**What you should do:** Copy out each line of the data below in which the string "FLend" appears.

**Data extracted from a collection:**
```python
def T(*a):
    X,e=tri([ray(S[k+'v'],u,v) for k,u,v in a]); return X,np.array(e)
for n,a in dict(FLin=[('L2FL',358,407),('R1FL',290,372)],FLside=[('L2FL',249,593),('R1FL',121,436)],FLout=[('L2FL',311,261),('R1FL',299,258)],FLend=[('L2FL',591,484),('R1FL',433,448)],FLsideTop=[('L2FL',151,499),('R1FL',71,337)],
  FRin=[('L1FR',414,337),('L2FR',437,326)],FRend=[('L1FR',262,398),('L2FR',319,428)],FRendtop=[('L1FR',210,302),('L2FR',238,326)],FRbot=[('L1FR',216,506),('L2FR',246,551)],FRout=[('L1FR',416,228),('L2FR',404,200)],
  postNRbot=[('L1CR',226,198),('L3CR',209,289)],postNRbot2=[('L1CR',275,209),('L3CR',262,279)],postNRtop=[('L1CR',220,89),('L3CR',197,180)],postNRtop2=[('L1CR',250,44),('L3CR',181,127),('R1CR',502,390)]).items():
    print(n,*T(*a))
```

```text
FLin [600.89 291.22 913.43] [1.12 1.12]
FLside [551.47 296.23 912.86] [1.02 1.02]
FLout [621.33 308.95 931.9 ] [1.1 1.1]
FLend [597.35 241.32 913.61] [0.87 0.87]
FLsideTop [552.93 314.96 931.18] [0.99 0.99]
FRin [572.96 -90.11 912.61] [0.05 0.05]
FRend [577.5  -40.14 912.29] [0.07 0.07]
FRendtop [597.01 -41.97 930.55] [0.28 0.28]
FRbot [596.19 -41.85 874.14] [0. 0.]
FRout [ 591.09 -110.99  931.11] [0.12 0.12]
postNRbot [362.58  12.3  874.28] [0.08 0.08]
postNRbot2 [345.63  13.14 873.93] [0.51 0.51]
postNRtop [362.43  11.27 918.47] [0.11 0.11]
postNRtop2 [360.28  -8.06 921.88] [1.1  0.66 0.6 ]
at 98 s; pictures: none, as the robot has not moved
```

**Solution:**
for n,a in dict(FLin=[('L2FL',358,407),('R1FL',290,372)],FLside=[('L2FL',249,593),('R1FL',121,436)],FLout=[('L2FL',311,261),('R1FL',299,258)],FLend=[('L2FL',591,484),('R1FL',433,448)],FLsideTop=[('L2FL',151,499),('R1FL',71,337)],
FLend [597.35 241.32 913.61] [0.87 0.87]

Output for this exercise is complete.